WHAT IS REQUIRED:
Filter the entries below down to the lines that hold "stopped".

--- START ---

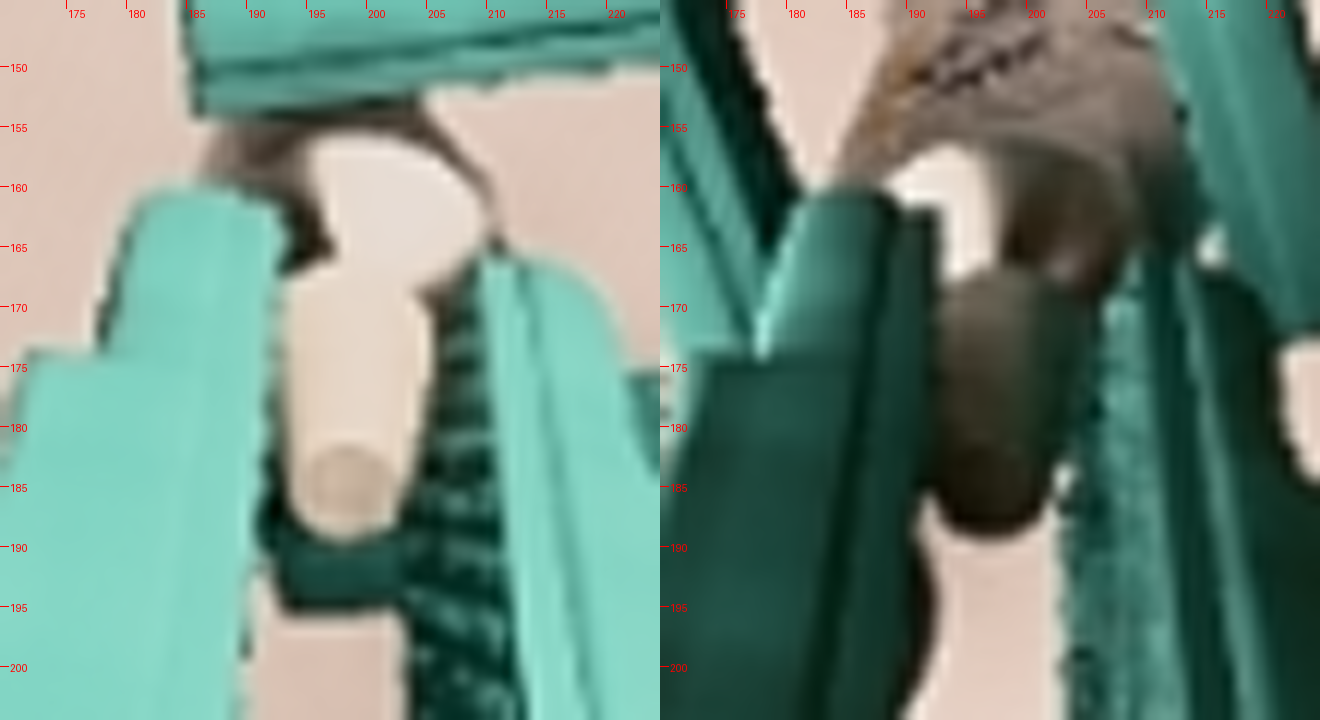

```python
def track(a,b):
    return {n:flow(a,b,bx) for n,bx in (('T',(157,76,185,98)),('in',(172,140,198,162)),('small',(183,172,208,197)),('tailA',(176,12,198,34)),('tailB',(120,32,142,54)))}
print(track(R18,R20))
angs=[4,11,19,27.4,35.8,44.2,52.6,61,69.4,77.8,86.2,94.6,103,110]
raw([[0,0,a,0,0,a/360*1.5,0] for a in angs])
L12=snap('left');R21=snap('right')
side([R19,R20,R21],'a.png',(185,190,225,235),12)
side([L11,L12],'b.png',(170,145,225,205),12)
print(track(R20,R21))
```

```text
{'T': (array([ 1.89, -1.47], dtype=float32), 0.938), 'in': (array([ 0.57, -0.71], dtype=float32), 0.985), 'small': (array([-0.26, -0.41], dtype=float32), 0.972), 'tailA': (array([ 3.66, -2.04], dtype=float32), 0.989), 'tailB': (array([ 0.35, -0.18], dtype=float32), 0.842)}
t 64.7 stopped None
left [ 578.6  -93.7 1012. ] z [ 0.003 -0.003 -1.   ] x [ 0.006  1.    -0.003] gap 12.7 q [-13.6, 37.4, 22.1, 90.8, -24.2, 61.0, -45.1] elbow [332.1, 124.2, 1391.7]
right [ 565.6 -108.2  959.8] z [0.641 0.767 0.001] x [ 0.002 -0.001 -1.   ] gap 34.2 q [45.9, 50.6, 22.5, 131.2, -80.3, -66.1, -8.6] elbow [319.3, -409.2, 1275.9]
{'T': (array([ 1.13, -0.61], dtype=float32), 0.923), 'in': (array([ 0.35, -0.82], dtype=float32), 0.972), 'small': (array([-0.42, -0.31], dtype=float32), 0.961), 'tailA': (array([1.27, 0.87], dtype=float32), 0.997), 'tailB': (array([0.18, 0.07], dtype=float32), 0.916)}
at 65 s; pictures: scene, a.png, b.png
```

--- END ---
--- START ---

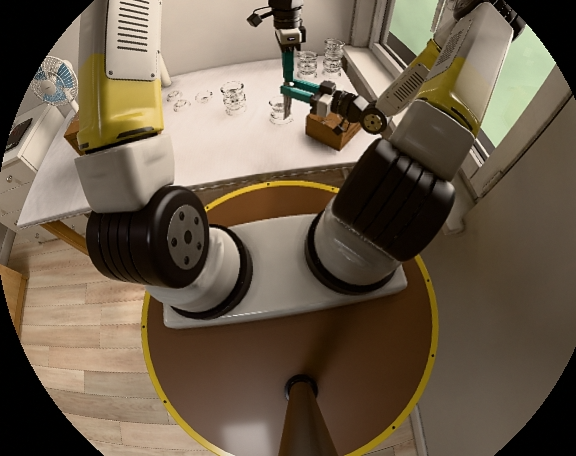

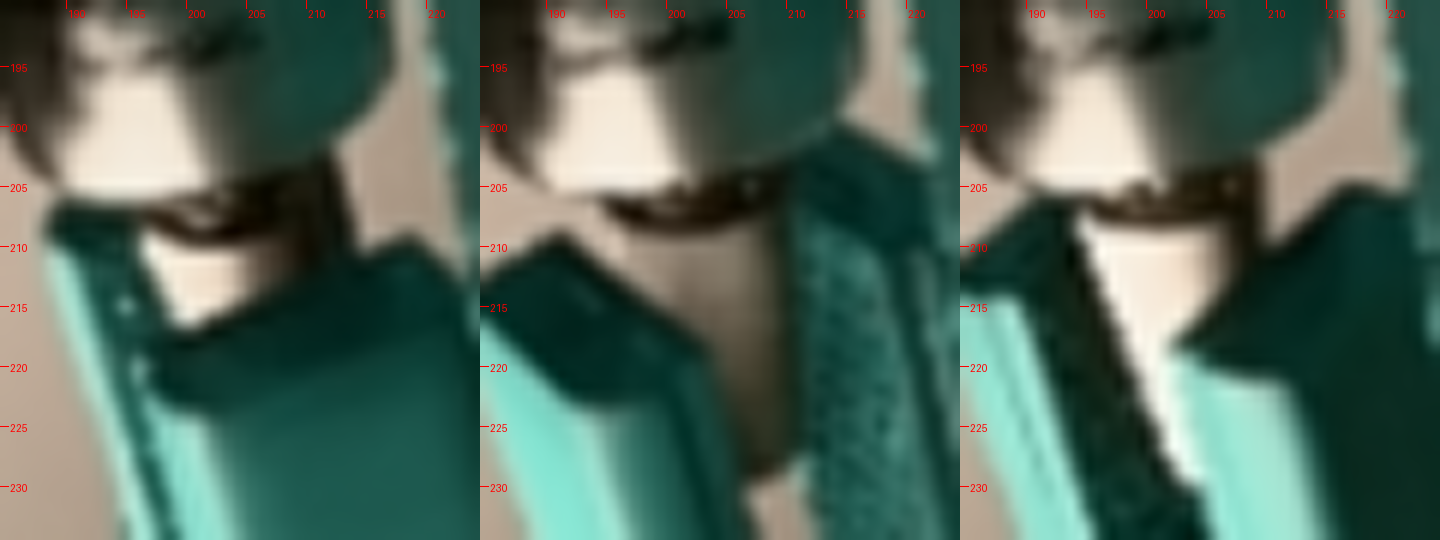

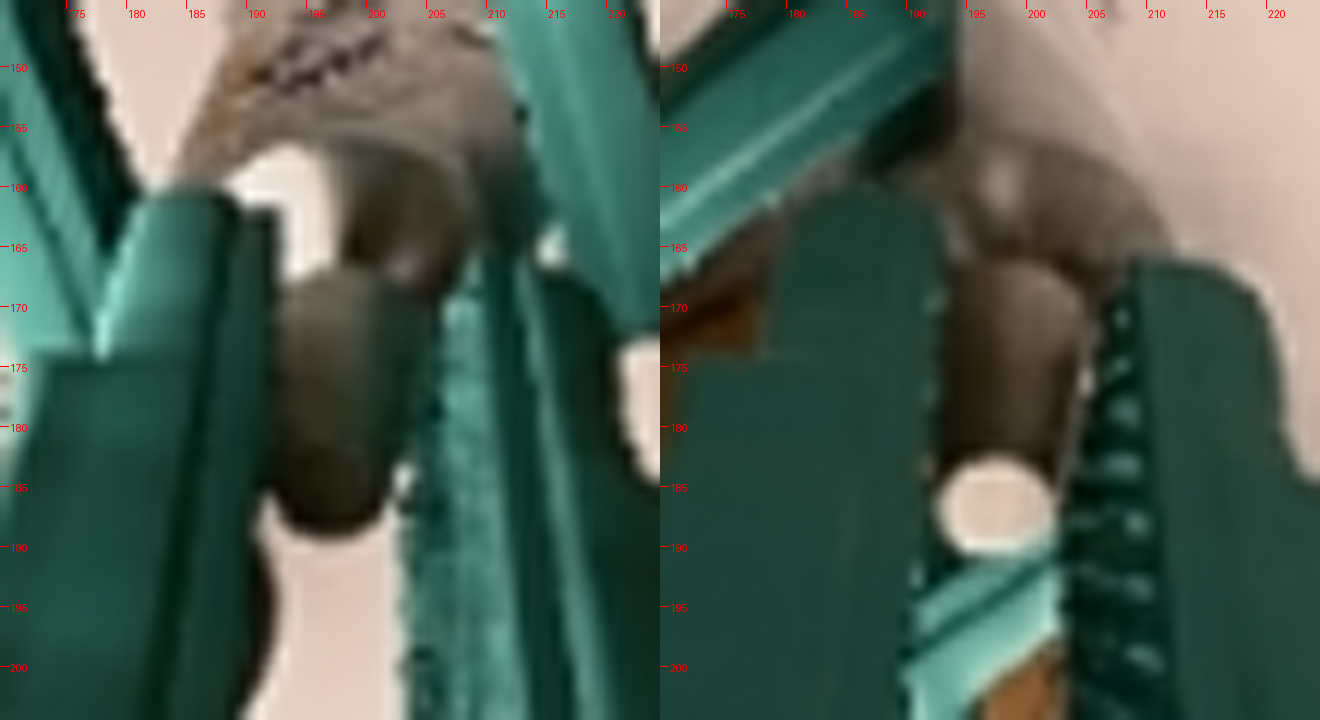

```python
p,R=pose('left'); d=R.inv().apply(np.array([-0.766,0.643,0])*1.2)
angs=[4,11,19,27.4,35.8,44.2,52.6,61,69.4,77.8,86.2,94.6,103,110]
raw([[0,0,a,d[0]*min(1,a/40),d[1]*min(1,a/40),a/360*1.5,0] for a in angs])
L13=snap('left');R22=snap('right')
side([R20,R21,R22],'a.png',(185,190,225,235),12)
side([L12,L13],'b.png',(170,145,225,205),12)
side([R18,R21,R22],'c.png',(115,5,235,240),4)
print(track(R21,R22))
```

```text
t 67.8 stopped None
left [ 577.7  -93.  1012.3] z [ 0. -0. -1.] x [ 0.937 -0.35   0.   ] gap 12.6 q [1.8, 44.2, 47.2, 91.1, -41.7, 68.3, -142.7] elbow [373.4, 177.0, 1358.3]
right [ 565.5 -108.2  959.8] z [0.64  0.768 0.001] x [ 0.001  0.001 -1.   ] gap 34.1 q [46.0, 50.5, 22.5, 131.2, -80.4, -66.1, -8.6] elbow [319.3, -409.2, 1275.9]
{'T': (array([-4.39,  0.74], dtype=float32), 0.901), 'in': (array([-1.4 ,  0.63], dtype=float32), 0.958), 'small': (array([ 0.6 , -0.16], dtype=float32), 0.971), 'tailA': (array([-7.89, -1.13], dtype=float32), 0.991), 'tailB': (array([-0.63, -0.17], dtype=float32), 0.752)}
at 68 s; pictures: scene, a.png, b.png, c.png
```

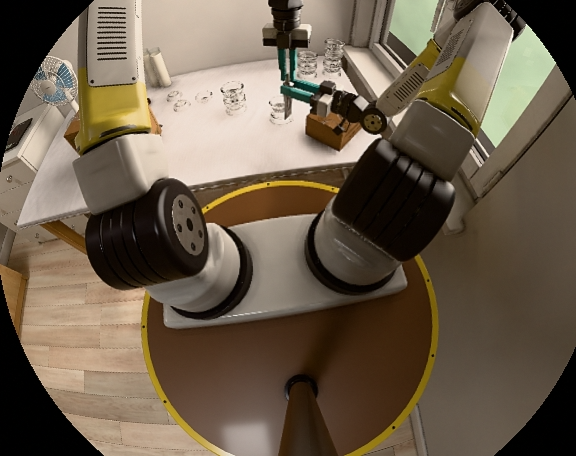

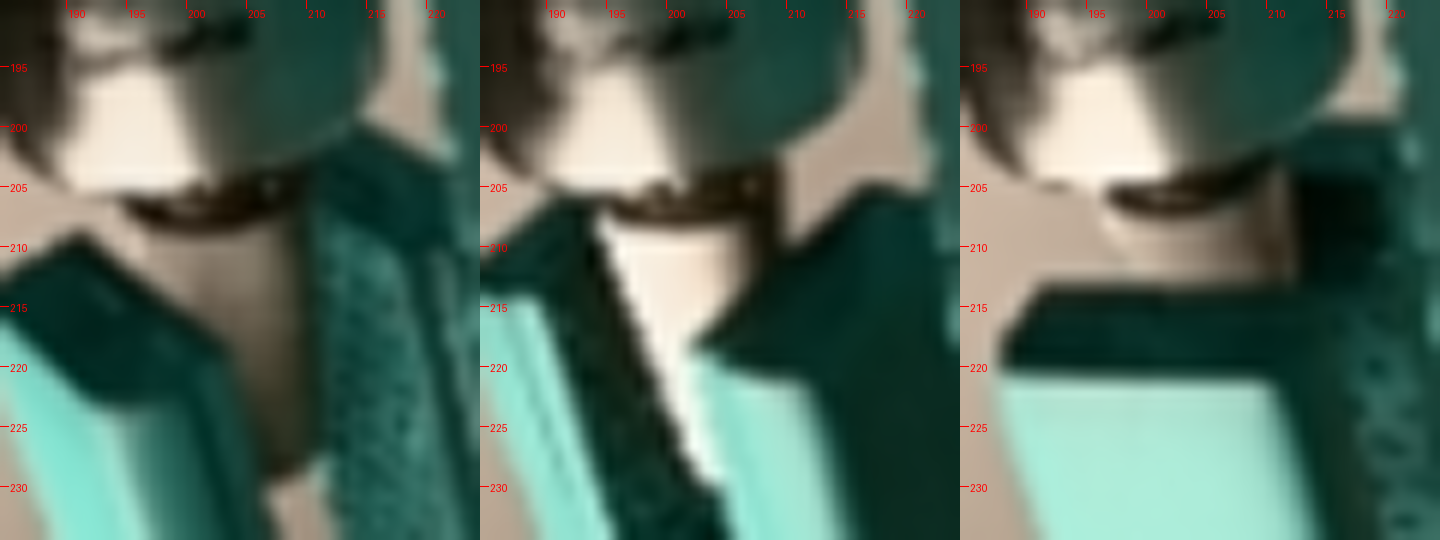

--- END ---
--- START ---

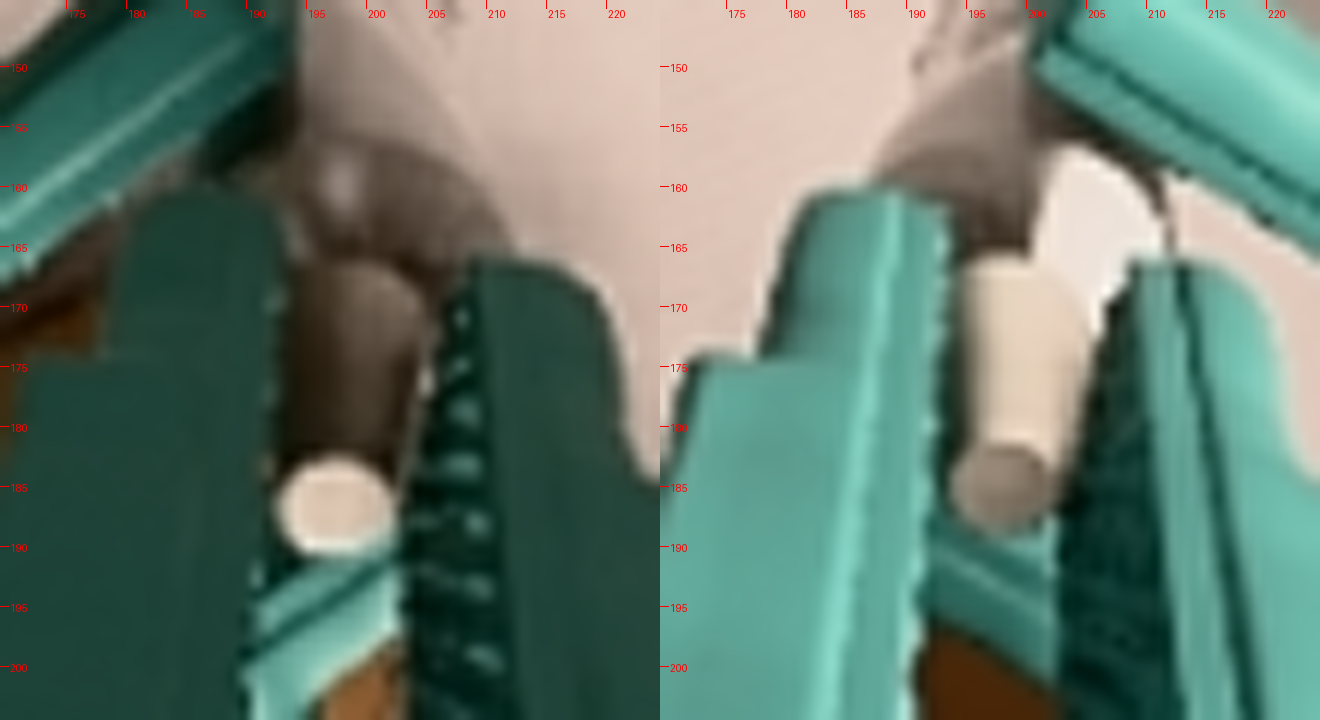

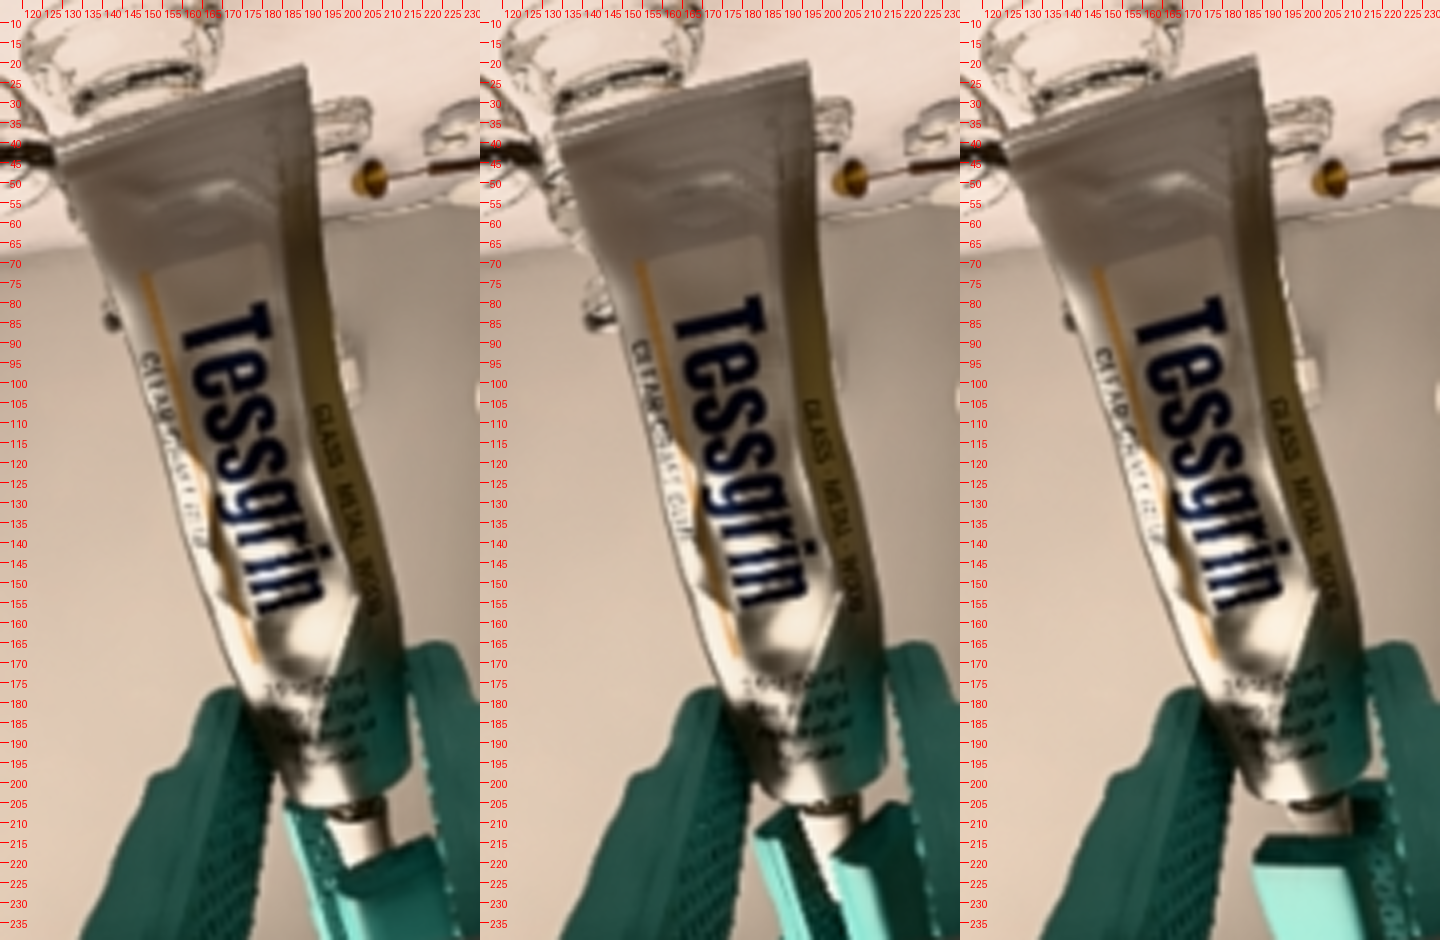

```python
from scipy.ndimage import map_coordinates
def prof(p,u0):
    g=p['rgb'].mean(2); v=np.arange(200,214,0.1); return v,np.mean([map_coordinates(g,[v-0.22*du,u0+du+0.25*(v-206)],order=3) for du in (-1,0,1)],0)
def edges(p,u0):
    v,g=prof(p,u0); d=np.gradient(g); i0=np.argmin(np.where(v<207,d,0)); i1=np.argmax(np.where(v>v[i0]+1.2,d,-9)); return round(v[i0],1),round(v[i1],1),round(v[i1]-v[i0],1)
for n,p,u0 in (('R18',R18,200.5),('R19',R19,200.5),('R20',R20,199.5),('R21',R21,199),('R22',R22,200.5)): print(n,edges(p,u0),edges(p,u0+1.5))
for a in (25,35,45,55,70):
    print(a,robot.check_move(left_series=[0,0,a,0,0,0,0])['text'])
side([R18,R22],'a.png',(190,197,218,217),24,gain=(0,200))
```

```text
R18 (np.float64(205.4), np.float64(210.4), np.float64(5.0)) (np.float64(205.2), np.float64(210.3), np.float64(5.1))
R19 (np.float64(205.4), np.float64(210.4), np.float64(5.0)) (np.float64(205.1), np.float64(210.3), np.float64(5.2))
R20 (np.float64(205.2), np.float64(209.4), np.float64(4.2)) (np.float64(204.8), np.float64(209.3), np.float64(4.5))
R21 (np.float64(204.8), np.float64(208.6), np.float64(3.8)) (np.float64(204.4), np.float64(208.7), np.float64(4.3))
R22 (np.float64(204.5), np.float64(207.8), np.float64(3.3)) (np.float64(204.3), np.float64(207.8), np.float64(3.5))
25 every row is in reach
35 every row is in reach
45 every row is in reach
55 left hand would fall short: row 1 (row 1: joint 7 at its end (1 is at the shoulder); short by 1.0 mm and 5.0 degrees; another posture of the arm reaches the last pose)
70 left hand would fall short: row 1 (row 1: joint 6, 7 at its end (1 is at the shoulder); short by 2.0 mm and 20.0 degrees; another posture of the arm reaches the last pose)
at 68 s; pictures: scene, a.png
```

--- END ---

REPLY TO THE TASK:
t 64.7 stopped None
t 67.8 stopped None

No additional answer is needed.